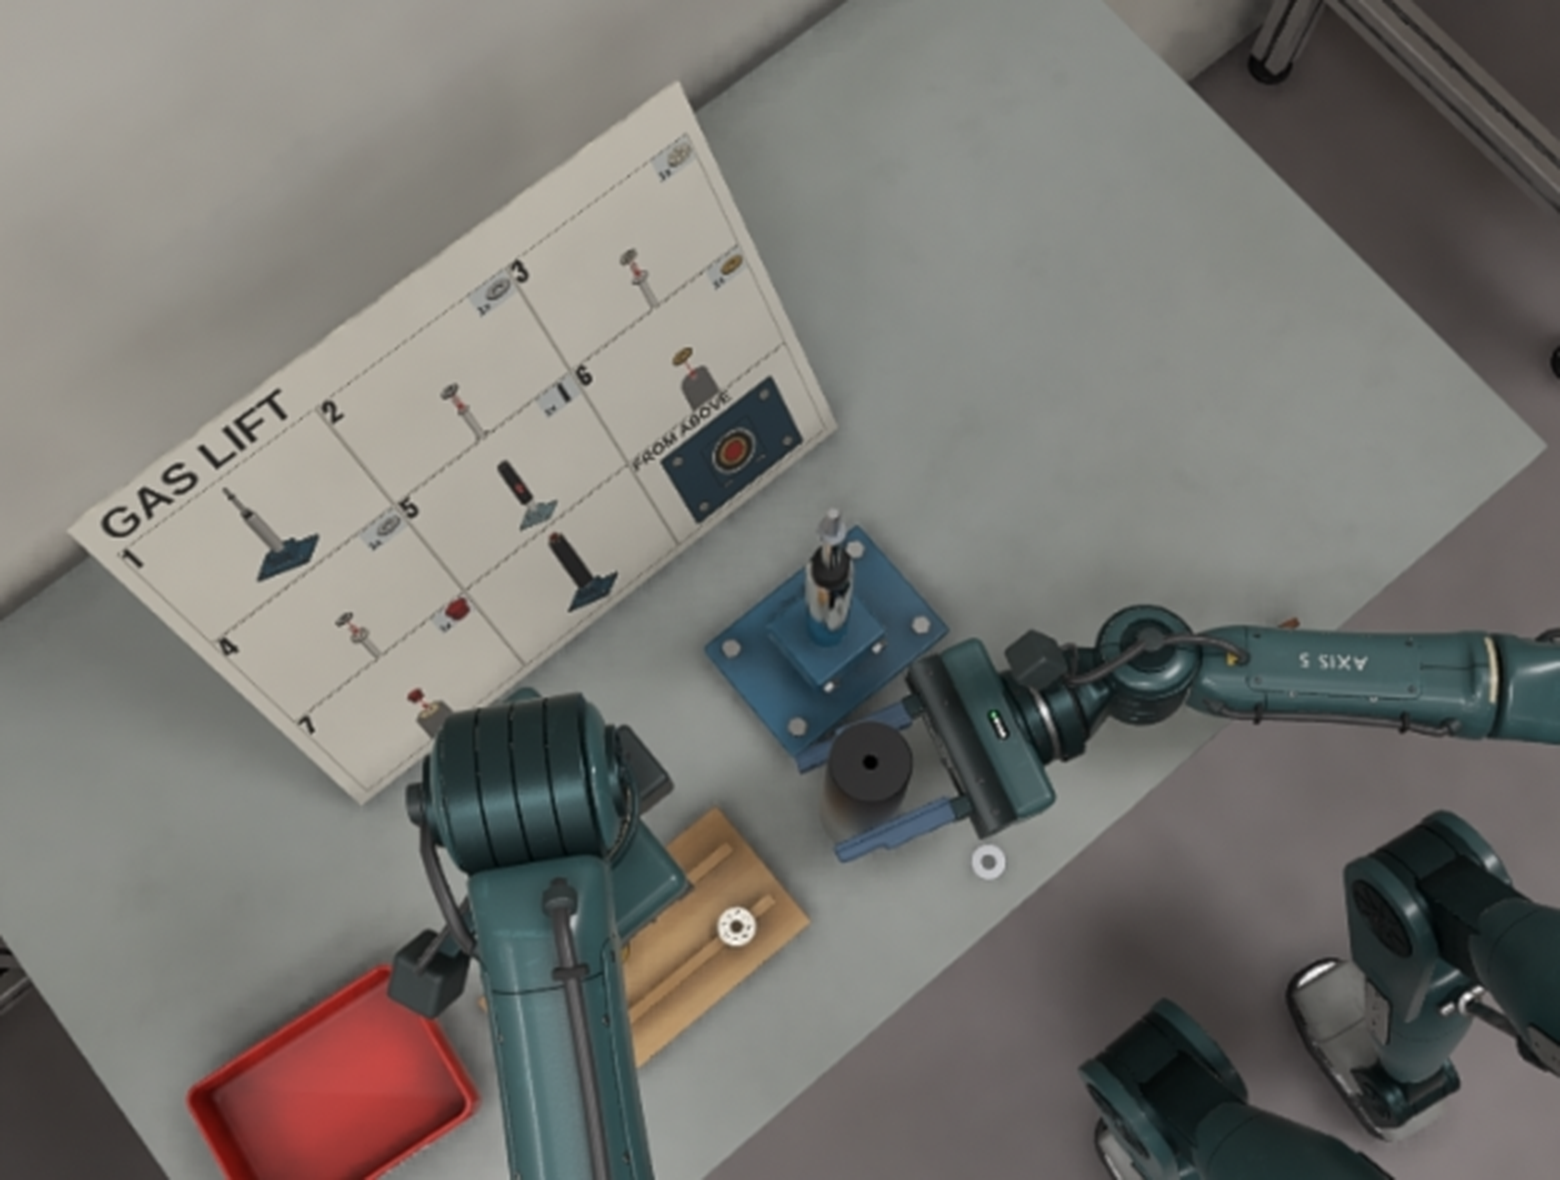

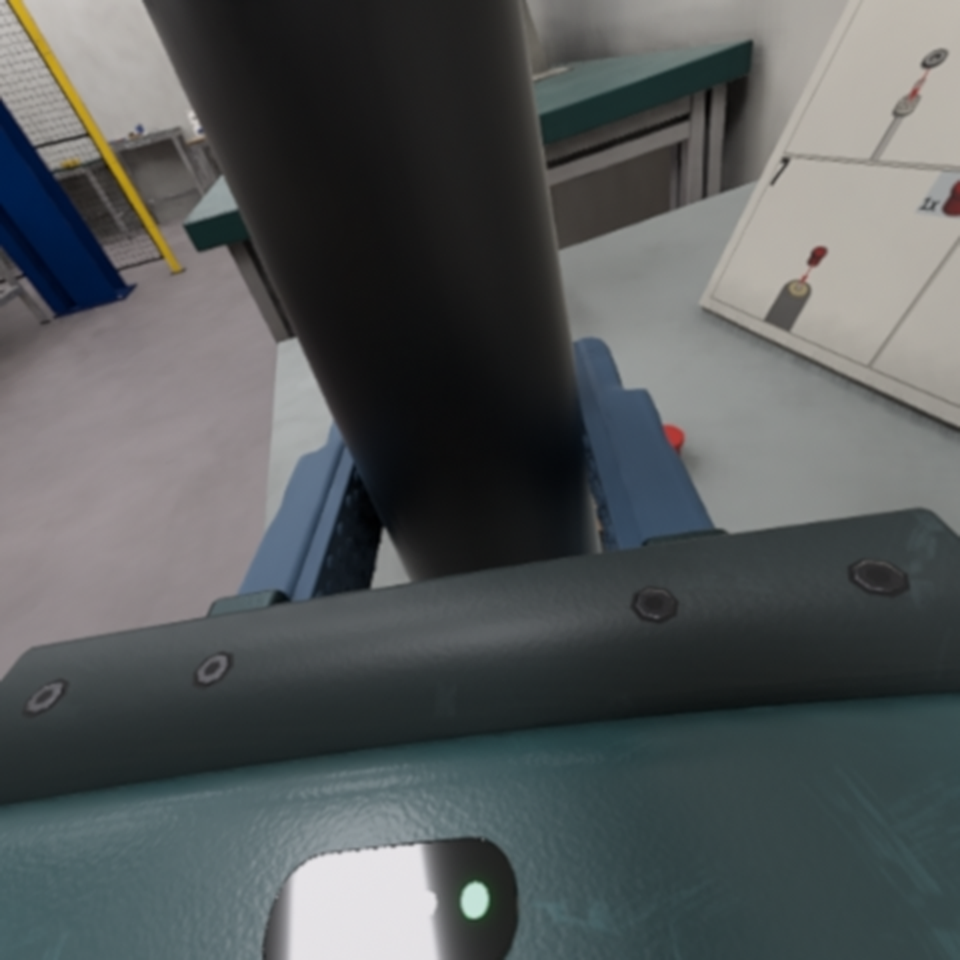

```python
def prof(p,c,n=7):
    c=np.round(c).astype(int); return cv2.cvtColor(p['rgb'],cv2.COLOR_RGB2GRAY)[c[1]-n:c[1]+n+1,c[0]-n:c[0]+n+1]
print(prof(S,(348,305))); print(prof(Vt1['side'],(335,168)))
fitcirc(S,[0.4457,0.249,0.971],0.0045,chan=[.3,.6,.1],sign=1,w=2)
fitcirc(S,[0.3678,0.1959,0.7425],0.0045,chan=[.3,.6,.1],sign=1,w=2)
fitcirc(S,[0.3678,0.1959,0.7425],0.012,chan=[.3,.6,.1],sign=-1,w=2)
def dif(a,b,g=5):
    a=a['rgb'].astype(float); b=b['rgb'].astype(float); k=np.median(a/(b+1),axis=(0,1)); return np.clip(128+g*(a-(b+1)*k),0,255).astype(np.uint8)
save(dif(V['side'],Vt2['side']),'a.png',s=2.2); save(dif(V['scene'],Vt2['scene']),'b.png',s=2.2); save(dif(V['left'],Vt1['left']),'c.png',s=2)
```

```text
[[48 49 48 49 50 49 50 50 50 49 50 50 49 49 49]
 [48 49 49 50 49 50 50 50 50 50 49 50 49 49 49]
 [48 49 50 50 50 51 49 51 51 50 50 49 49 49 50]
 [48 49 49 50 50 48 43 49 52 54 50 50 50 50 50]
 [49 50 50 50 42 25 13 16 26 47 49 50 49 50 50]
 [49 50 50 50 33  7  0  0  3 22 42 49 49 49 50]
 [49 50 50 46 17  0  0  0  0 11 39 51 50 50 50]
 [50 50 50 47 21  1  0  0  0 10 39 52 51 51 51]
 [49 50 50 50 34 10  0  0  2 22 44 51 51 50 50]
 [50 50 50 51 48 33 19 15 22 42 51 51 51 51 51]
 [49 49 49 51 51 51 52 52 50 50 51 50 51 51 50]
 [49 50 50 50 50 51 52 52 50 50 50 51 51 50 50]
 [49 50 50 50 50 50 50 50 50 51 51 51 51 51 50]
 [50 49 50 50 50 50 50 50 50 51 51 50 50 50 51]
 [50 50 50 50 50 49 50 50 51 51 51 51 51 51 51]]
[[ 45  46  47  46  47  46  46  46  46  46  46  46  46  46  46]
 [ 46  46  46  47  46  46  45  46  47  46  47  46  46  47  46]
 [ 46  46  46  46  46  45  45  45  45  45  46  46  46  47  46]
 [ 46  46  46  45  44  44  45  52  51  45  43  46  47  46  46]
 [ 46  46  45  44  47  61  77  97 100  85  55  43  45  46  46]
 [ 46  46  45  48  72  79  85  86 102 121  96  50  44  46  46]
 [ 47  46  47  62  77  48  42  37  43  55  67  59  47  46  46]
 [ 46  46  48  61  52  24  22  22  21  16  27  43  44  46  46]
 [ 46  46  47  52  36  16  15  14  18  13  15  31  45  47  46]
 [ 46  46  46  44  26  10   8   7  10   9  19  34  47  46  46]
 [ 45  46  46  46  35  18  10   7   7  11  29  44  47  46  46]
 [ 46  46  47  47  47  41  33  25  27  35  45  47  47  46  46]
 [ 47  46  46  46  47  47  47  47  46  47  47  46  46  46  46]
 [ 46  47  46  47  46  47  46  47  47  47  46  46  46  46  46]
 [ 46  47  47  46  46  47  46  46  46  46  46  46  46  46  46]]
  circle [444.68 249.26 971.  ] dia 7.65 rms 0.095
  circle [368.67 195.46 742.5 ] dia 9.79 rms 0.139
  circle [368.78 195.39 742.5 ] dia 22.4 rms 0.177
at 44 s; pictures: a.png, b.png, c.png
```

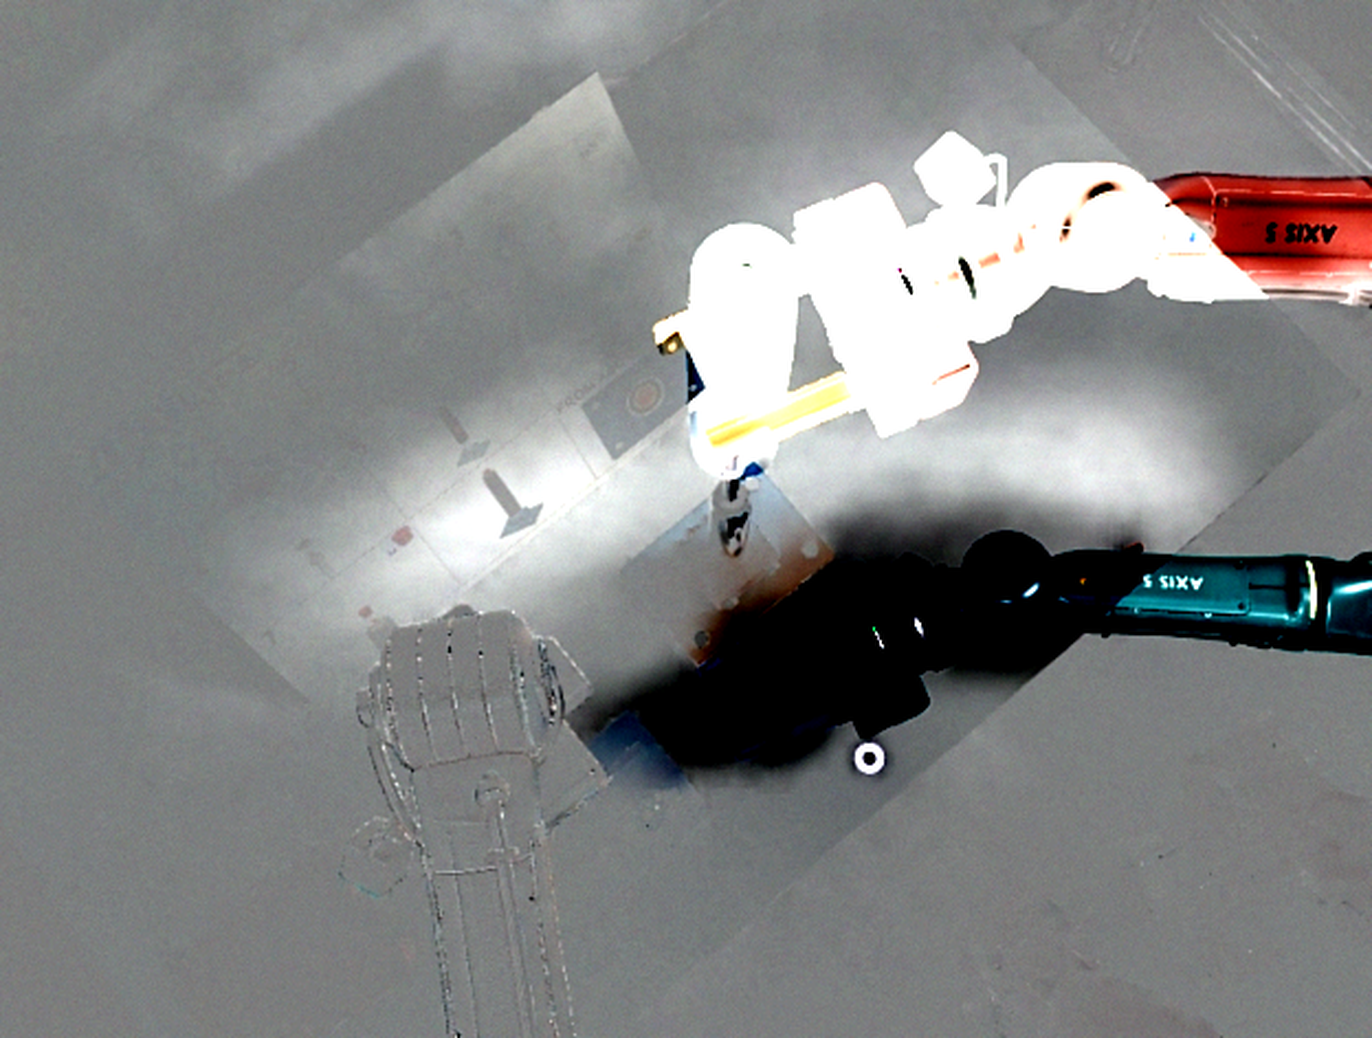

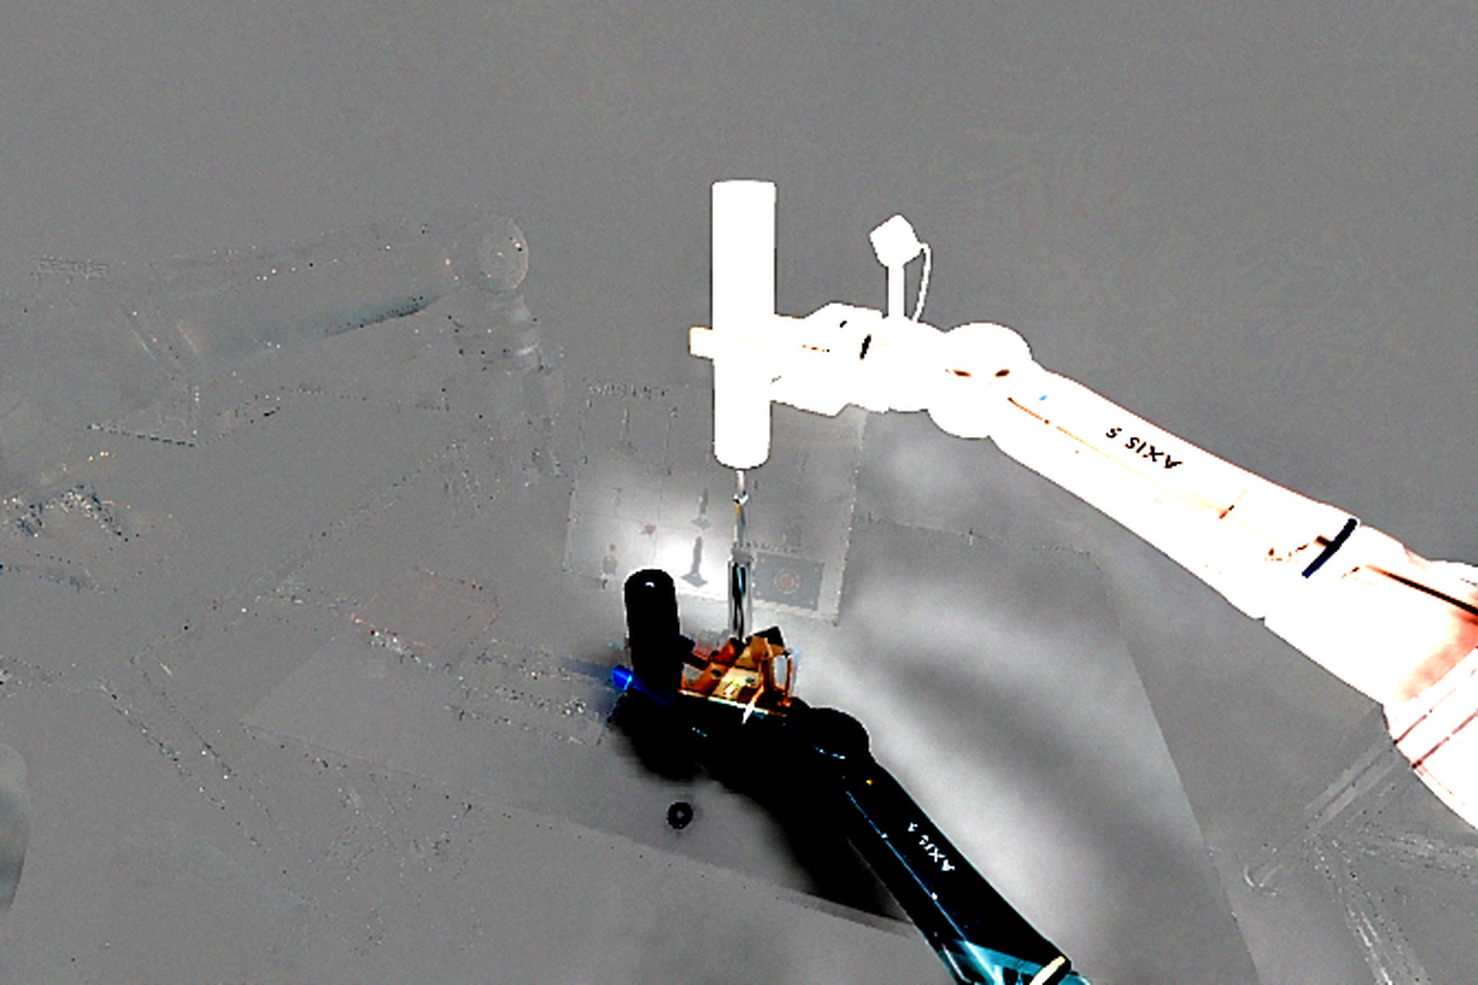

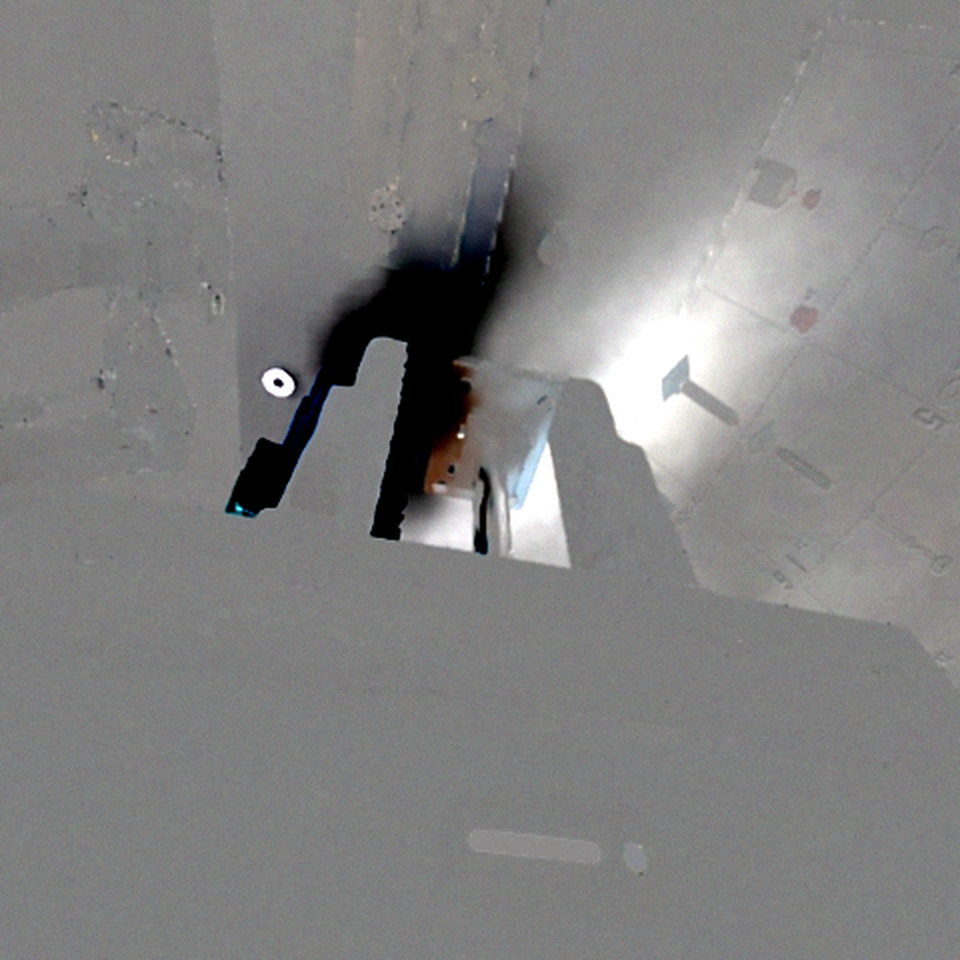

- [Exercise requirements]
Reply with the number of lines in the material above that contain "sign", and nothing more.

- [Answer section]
3